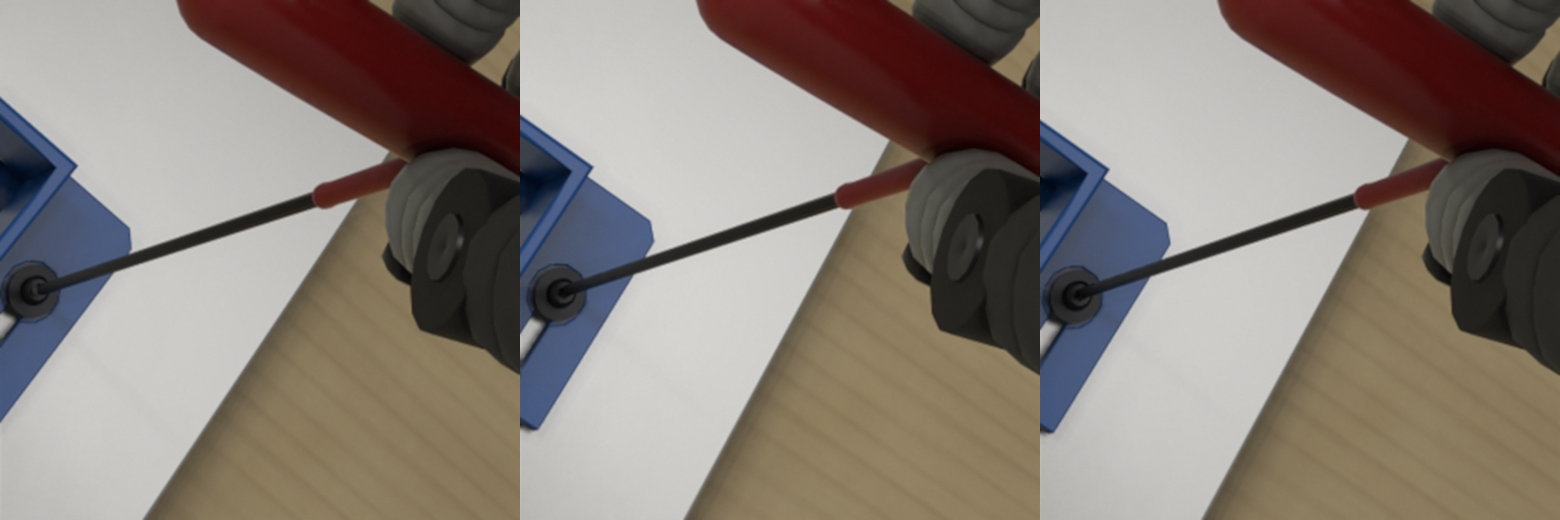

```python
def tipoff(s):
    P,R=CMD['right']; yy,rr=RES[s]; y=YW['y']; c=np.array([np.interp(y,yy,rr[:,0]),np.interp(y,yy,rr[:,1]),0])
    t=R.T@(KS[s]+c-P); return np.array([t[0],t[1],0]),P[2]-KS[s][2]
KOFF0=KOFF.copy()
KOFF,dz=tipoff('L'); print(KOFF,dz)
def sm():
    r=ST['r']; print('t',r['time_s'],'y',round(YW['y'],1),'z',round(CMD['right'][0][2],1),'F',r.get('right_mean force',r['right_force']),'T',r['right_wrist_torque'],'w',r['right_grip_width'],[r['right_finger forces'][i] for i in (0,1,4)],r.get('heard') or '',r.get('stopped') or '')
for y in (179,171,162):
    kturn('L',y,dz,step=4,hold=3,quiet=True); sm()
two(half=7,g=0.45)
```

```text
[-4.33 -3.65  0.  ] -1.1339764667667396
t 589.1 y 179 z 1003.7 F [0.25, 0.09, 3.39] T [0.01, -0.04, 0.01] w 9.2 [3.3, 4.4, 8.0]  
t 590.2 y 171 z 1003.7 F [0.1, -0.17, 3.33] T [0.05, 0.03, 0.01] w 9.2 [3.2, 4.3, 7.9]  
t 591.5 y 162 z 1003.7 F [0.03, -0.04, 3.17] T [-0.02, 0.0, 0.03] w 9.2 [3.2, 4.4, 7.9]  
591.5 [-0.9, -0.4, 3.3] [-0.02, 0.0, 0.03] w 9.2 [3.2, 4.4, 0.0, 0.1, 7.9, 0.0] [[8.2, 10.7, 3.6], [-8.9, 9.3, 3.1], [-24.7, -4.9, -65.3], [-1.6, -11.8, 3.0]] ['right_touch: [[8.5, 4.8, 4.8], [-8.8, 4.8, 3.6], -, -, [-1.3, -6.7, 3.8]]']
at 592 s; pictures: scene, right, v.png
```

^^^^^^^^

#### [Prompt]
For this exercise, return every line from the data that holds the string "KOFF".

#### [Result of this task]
KOFF0=KOFF.copy()
KOFF,dz=tipoff('L'); print(KOFF,dz)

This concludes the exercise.